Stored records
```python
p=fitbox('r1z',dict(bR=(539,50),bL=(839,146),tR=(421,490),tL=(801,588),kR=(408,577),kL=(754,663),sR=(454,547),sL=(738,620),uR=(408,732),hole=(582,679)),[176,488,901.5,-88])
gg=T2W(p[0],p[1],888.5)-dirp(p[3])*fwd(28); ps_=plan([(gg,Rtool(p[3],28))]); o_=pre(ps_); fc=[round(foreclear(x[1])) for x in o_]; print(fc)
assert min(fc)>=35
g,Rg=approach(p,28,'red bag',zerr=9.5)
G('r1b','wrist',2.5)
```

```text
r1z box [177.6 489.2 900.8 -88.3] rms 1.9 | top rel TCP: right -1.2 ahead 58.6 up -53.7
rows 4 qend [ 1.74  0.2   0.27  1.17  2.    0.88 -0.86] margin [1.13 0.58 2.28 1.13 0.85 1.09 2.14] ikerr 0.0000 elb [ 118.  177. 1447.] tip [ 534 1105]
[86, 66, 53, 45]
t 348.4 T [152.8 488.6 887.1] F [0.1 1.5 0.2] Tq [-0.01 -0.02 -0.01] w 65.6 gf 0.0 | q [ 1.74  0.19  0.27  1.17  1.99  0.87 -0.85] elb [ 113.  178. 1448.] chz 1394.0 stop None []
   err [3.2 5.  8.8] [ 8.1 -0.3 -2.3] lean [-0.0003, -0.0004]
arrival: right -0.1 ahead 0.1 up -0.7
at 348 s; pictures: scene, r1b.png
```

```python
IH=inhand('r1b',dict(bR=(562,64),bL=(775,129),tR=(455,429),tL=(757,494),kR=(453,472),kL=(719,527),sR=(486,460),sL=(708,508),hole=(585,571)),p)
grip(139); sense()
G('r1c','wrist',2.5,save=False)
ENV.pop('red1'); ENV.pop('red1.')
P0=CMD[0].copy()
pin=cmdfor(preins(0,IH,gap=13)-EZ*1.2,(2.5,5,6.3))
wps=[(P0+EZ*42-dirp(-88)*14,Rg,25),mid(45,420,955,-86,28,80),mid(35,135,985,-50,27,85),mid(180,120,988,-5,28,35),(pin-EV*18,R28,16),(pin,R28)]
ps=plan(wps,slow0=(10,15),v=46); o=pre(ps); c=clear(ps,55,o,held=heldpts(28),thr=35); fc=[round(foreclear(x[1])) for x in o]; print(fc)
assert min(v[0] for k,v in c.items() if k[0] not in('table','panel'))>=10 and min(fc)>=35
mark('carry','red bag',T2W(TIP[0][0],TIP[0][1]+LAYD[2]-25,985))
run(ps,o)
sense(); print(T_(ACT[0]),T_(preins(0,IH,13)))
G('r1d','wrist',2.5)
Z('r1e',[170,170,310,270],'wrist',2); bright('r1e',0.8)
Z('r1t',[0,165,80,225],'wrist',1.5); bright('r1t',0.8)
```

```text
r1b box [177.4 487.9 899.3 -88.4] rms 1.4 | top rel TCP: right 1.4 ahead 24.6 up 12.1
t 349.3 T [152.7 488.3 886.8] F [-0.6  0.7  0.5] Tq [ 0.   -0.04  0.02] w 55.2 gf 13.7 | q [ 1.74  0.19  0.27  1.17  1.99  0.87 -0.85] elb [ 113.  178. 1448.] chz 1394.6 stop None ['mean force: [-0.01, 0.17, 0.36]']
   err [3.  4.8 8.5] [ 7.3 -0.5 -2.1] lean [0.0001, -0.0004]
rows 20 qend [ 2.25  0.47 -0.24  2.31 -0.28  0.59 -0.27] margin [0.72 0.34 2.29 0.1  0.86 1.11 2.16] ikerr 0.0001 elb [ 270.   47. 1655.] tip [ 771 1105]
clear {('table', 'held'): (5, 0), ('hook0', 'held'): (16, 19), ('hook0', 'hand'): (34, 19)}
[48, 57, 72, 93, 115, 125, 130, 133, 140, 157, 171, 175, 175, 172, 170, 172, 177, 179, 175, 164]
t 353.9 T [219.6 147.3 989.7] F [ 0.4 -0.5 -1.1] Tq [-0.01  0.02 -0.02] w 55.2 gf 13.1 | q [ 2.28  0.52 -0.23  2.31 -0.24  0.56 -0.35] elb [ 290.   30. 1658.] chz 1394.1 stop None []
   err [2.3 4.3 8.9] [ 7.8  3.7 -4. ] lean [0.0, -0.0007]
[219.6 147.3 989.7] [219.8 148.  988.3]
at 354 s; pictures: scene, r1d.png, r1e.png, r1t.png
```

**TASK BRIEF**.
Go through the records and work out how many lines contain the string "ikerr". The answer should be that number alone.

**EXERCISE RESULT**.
2